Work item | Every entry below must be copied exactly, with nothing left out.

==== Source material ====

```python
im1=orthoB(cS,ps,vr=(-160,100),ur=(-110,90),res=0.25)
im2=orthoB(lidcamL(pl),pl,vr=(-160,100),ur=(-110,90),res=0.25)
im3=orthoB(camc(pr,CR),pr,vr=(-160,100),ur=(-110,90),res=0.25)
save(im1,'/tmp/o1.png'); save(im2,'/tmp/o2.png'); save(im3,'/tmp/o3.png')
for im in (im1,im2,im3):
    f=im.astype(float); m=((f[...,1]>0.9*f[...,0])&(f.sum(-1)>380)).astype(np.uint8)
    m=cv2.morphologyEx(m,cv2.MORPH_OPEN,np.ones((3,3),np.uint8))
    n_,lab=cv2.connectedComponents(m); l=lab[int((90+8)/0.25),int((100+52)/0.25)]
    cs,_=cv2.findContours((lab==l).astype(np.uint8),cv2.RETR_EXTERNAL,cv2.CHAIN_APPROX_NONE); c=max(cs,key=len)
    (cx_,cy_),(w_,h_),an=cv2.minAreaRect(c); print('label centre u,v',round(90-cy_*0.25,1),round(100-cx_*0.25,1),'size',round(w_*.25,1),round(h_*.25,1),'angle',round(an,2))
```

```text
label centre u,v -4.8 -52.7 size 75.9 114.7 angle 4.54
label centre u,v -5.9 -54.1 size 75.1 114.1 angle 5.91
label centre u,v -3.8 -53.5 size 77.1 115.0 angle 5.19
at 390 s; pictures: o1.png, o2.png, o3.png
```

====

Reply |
```python
im1=orthoB(cS,ps,vr=(-160,100),ur=(-110,90),res=0.25)
im2=orthoB(lidcamL(pl),pl,vr=(-160,100),ur=(-110,90),res=0.25)
im3=orthoB(camc(pr,CR),pr,vr=(-160,100),ur=(-110,90),res=0.25)
save(im1,'/tmp/o1.png'); save(im2,'/tmp/o2.png'); save(im3,'/tmp/o3.png')
for im in (im1,im2,im3):
    f=im.astype(float); m=((f[...,1]>0.9*f[...,0])&(f.sum(-1)>380)).astype(np.uint8)
    m=cv2.morphologyEx(m,cv2.MORPH_OPEN,np.ones((3,3),np.uint8))
    n_,lab=cv2.connectedComponents(m); l=lab[int((90+8)/0.25),int((100+52)/0.25)]
    cs,_=cv2.findContours((lab==l).astype(np.uint8),cv2.RETR_EXTERNAL,cv2.CHAIN_APPROX_NONE); c=max(cs,key=len)
    (cx_,cy_),(w_,h_),an=cv2.minAreaRect(c); print('label centre u,v',round(90-cy_*0.25,1),round(100-cx_*0.25,1),'size',round(w_*.25,1),round(h_*.25,1),'angle',round(an,2))
```

```text
label centre u,v -4.8 -52.7 size 75.9 114.7 angle 4.54
label centre u,v -5.9 -54.1 size 75.1 114.1 angle 5.91
label centre u,v -3.8 -53.5 size 77.1 115.0 angle 5.19
at 390 s; pictures: o1.png, o2.png, o3.png
```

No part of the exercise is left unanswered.